E acrescenta em um outro trecho:

É, é um sistema ao mesmo tempo imersivo e interativo. É também um sistema

hipertextual, porque trabalha com links no espaço que permitem o espectador saltar de um ponto a outro: estou de fato no Corcovado, vendo a paisagem circundante, mas posso pular para o Pão de Açúcar e ver a paisagem ao entorno, como se eu estivesse lá mesmo. O sistema simula um dispositivo óptico, um telescópio, um binóculo: a idéia é fazer o espectador ter a impressão que ele está olhando através da ocular, embora o que ele esteja vendo é uma imagem gerada pelo computador. Você cria uma estrutura de navegação que, por exemplo, permite ao espectador se deslocar no espaço (do Corcovado ao Pão de Açúcar) e no tempo (como a paisagem vista de um mesmo ponto mudou ao longo do tempo). (PARENTE, 2004).

Com toda certeza é uma nova forma de flânerie, mas é também uma outra forma de perceber a cidade, como se sobreposta à imagem da cidade atual houvesse a imagem de um passado, sem prédios altos, ruas congestionadas pelo trânsito, poluição etc., talvez até sem a interferência do homem, como no caso da paisagem pré-histórica do Rio de Janeiro, incluída em uma das

versões do projeto. É uma oportunidade vivenciar uma cidade que já não existe mais, mas que a insatisfação com esses aspectos da cidade faz surgir, a todo momento, como uma forma de refúgio na nostalgia.

É também uma experiência informativa, pois, assim como nos projetos 34north118west e Annotate space, aqui também os locais são marcados por memórias, fatos históricos, informações que constituem a essência da cidade e faz parte da imagem que seus habitantes têm dela.

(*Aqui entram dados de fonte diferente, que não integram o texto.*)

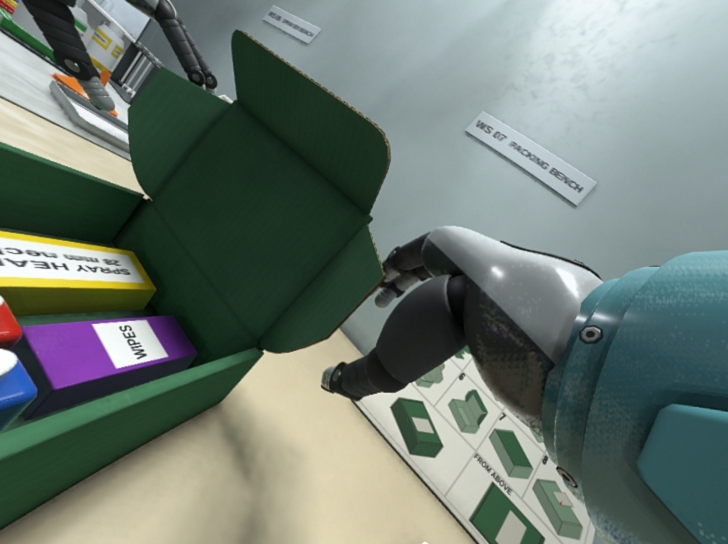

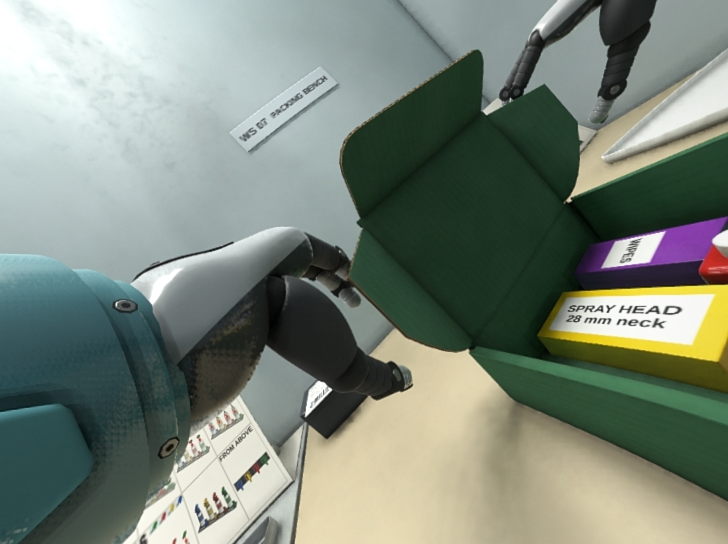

Como o próprio André Parente argumenta, Visorama se insere em uma

linguagem tecnológica de sistemas imersivos de visualização de imagens, cujo primeiro dispositivo, pode-se dizer, de comunicação de massa a possibilitar aos seres essa experiência teria sido o panorama. Tal dispositivo foi patenteado por Robert Barker em 1787, mas bastante difundido e apreciado durante o século XIX. Os espectadores tinham uma visão monumental da paisagem e bastante surpreendente para os indivíduos nessa época, possibilitada por uma

construção gigantesca, “construída em rotundas equivalentes a dois ou três andares20.”

Com o sucesso dessas experiências, surgiram outras diversas versões do panorama, como o Alporama, Europorama, Cosmorama, Georama, Neorama, Pleorama, Pandorama, Diorama, Mareorama, Moving Panorama, Photorama, Cineorama, Cinerama. Em cada versão, um aprimoramento, como a

construção de cenários para aumentar ainda mais o aspecto imersivo, cenários que simulavam vagões de trem, bondes, navios e os mais diversos tipos de meios de transporte, um dos temas de maior interesse nessa época, as

pessoas nunca haviam experimentado o desenvolvimento de tantas formas de deslocamento no espaço como nesse período. E as janelas dos trens eram a metáfora para a própria vivência, sentar-se confortavelmente e apreciar uma paisagem que passa diante dos olhos. Mas a popularidade dos panoramas tem relação também com a forma como as pessoas percebem o ambiente, como se estivessem sempre no centro.

20

PARENTE, André. O olhar do observador. Disponível:

E por que remontar a um dispositivo do século XVIII para vivenciar o espaço na atualidade? Talvez porque hoje, mais do que naquele tempo, as pessoas

desejam penetrar na paisagem. Enquanto os espectadores do panorama se encantavam com o movimento, principalmente com a velocidade, os

interagentes da atualidade se esforçam por vivenciar experiências em que possa desligar-se da realidade circundante, experimentar estar em outros locais, muitas vezes até imaginários, mas sem terem de se fixar a este local, podendo, a qualquer momento desligar o aparelho e voltar a sua vida cotidiana. É nesse sentido que proliferam os ambientes artificiais, onde os seres podem encontrar tudo que possuem no ambiente físico, mas com possibilidades que a fisicalidade não permite, como construir uma outra identidade, ser outra

pessoa, como é o caso do Second Life, mas poder, se não gostar da versão de si mesmo, alterá-la ou até mesmo deletá-la a qualquer momento. Um

comportamento que está no cerne do turista descrito por Bauman, aquele ser que não se fixa a lugar algum, mas está sempre pronto para dedicar-se a uma nova aventura.